Nathalia foi exonerada do cargo no gabinete de Jair Bolsonaro na Câmara dos Deputados no mesmo dia em que Fabrício José Carlos de Queiroz foi exonerado do gabinete de Flávio Bolsonaro na Assembleia Legislativa do Rio de Janeiro (Alerj).

Jair Bolsonaro venceu as eleições no dia 28 de outubro e a Operação Furna da Onça foi deflagrada no dia 8 de novembro.

De acordo com Marinho, as revelações foram feitas a ele pelo próprio Flávio, em 13 de dezembro de 2018, quando a Furna da Onça já havia sido realizada.

Segundo Marinho, Flávio Bolsonaro afirmou ter parado de falar com Queiroz. Ainda de acordo com o empresário, o presidente Jair Bolsonaro foi informado sobre a situação por Gustavo Bebbiano.

Em nota, Flavio Bolsonaro negou as acusações:

“O desespero de Paulo Marinho causa um pouco de pena. Preferiu virar as costas a quem lhe estendeu a mão. Trocou a família Bolsonaro por Dória e Witzel, parece ter sido tomado pela ambição. É fácil entender esse tipo de ataque ao lembrar que ele, Paulo Marinho, tem interesse em me prejudicar, já que seria meu substituto no Senado. Ele sabe que jamais teria condições de ganhar nas urnas e tenta no tapetão. E por que somente agora inventa isso, às vésperas das eleições municipais em que ele se coloca como pré-candidato do PSDB à Prefeitura do Rio, e não à época em que ele diz terem acontecido os fatos, dois anos atrás? Sobre as estórias, não passam de invenção de alguém desesperado e sem votos”.

A operação

O objetivo da operação era investigar a participação de deputados estaduais do Rio de Janeiro em um esquema de corrupção, lavagem de dinheiro e loteamento de cargos públicos e mão de obra terceirizada em órgãos do Governo do Estado do Rio de Janeiro.

Foi durante essa ação que os investigadores chegaram ao nome de Fabrício Queiroz. Os promotores federais responsáveis pela investigação que ele operava um esquema de “Rachadinha”. Por meio dele, funcionários do gabinete de Flávio Bolsonaro – então deputado estadual no Rio de Janeiro – eram obrigados a devolver uma parte de seus salários.

Queiroz seria o principal operador do esquema – segundo relatório do Comitê de Acompanhamento Financeiro (Coaf), ele movimentou R$ 1,2 milhão entre janeiro de 2016 e janeiro de 2017.

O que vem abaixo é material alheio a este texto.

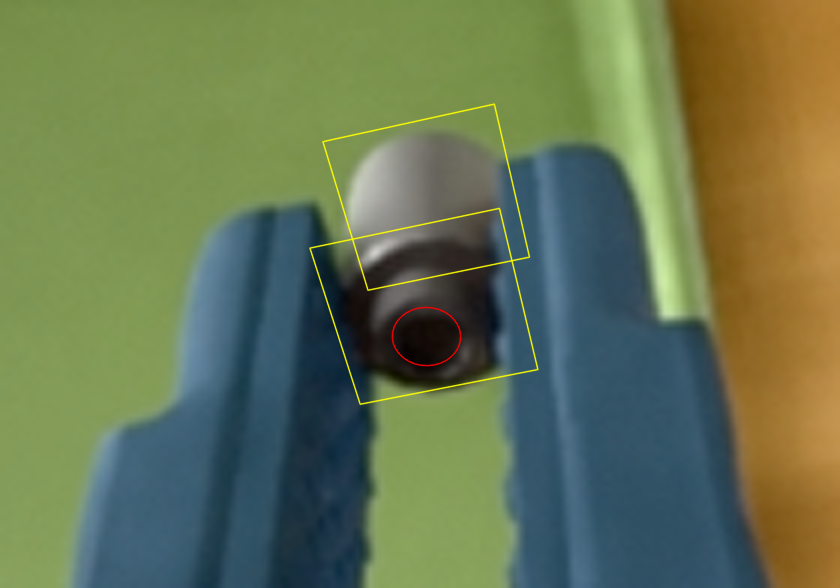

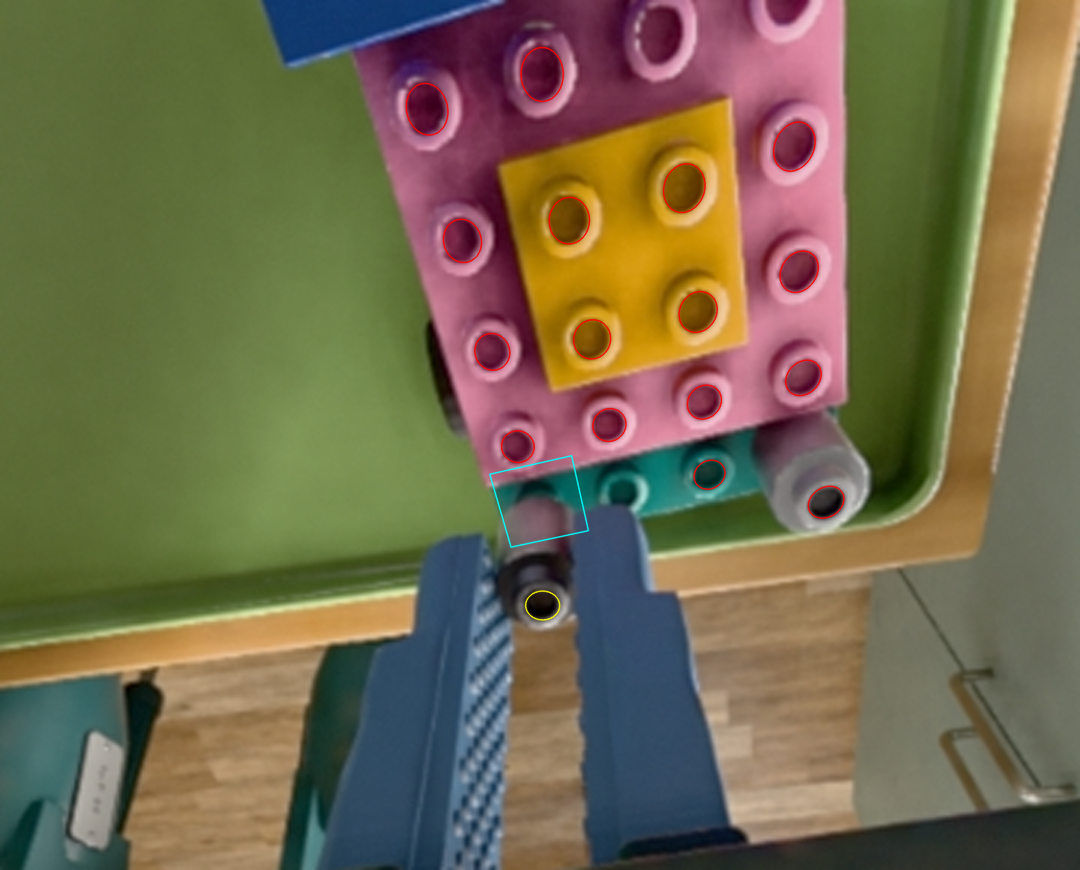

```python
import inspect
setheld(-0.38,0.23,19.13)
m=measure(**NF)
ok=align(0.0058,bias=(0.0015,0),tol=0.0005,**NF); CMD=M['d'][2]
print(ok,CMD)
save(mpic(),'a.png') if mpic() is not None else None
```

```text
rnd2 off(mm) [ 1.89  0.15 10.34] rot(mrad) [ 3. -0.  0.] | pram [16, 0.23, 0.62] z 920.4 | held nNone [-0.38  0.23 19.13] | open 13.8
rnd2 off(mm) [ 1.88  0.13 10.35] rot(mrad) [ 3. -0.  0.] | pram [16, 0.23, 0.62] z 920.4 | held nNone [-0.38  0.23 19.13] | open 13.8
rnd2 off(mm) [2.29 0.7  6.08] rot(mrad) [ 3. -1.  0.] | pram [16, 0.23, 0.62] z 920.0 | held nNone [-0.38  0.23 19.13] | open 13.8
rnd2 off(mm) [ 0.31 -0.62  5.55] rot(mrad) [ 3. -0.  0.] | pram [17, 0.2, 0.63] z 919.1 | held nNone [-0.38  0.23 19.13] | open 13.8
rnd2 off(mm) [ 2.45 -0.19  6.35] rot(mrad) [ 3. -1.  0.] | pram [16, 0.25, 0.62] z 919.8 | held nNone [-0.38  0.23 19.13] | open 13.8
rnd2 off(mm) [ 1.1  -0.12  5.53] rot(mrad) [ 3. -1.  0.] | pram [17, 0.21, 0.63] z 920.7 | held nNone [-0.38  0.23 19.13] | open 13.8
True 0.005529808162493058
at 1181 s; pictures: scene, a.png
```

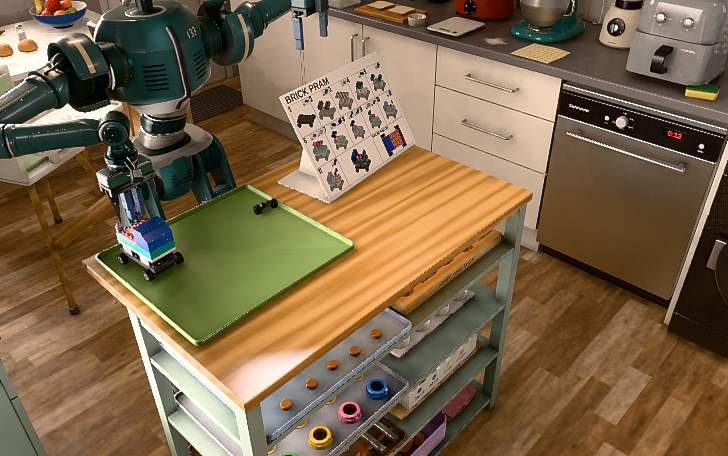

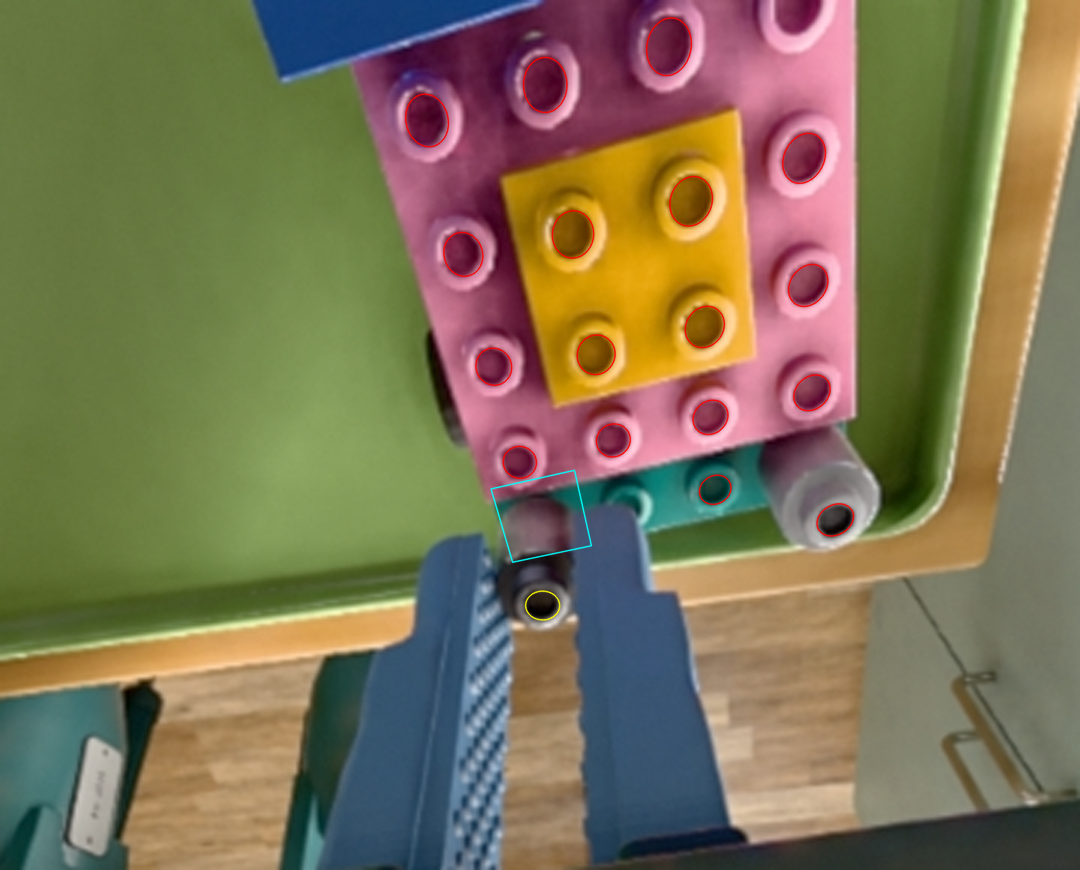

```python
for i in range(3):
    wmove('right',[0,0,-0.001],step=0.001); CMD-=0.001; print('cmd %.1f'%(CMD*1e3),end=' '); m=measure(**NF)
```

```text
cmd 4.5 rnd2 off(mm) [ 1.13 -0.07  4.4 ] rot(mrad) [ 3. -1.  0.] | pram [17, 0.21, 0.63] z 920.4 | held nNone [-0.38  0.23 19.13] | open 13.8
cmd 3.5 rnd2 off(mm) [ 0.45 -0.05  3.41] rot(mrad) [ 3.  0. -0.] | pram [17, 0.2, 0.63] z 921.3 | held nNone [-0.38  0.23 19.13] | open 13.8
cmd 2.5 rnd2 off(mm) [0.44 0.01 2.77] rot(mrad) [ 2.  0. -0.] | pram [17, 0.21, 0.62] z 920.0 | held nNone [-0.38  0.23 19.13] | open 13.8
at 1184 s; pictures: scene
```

PGR pede para PF ouvir Marinho e chefe de gabinete Flávio em inquérito de Bolsonaro

A PGR também pediu que a PF ouça, na mesma investigação, Miguel Ângelo Braga Grillo, chefe de gabinete de Flávio Bolsonaro desde 2007.

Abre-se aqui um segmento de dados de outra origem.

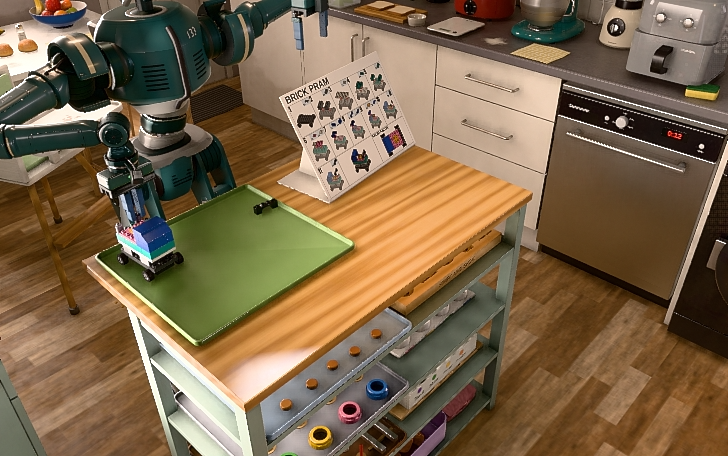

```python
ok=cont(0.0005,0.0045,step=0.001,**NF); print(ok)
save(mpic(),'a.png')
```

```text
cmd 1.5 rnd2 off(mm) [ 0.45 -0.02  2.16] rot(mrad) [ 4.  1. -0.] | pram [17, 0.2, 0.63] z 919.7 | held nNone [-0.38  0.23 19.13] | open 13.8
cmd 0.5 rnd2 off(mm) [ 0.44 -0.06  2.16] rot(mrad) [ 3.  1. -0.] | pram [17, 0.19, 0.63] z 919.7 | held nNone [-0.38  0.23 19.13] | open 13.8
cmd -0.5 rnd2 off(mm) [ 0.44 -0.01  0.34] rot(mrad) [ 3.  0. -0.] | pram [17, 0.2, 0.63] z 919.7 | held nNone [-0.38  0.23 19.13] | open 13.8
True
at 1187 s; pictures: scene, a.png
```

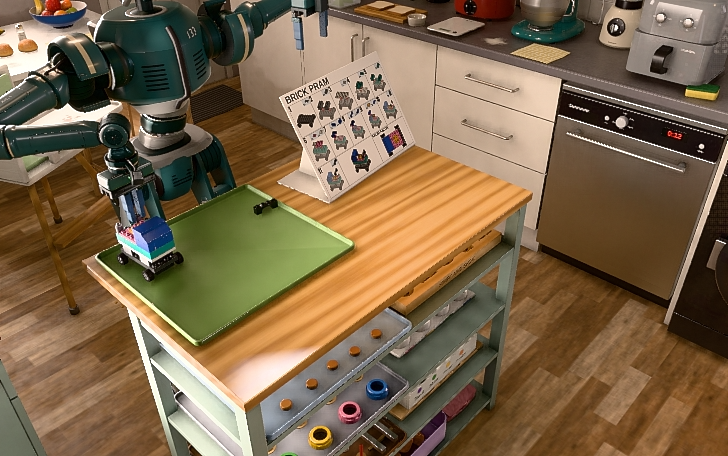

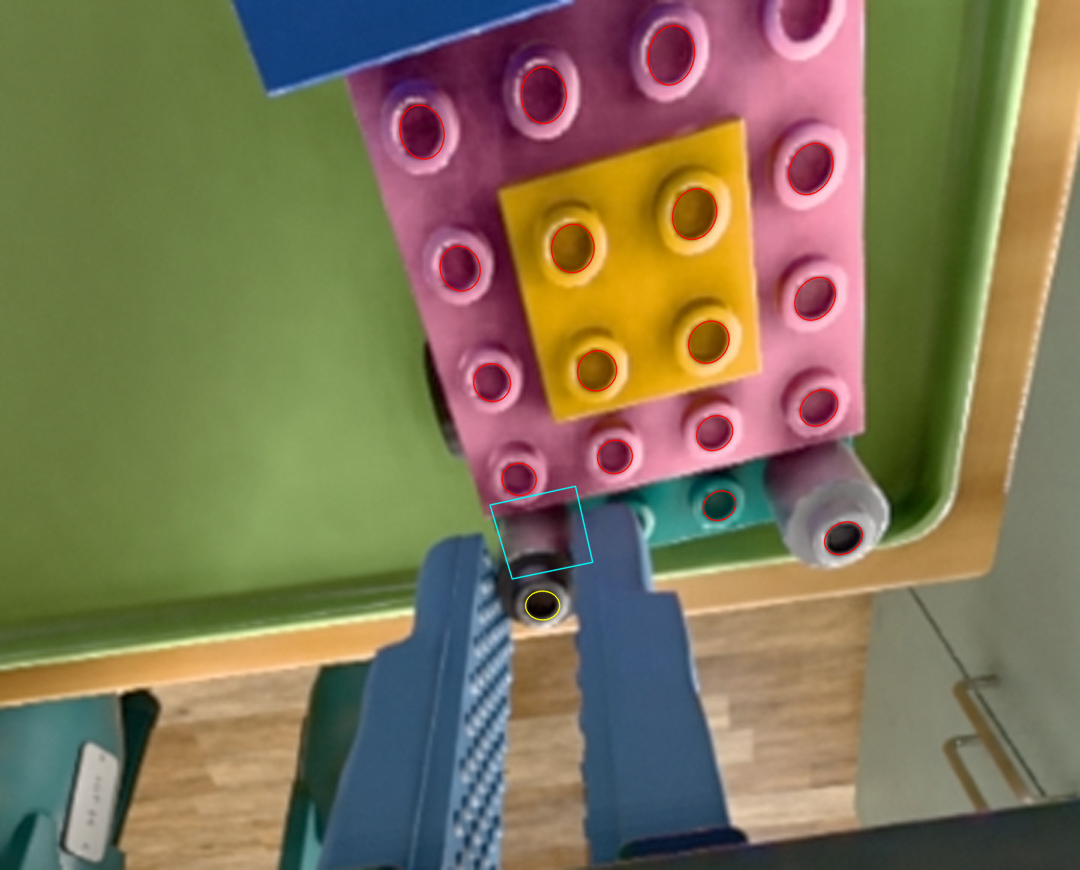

O empresário Paulo Marinho afirmou que o filho do presidente Jair Bolsonaro, Flávio Bolsonaro, foi informado previamente por um delegado da Polícia Federal que o seu então assessor, Fabrício Queiroz, seria alvo de uma operação. A informação foi dita pelo próprio empresário ao jornal “Folha de S. Paulo”. 

No ofício, a PGR solicitou acesso à cópia integral do inquérito conduzido pela PF “que teve por objeto a apuração de supostos vazamentos relativos à operação ‘Furna da Onça'”. Segundo o órgão, a conclusão foi que não houuve vazamentos. 

O pedido da PGR foi feito pelo procurador da República João Paulo Lordelo, membro auxiliar do gabinete de Augusto Aras que está envolvido no inquérito de Bolsonaro. A investigação envolvendo o presidente foi aberta depois que o ex-ministro Sergio Moro denunciou suposta intervenção de Bolsonaro na PF.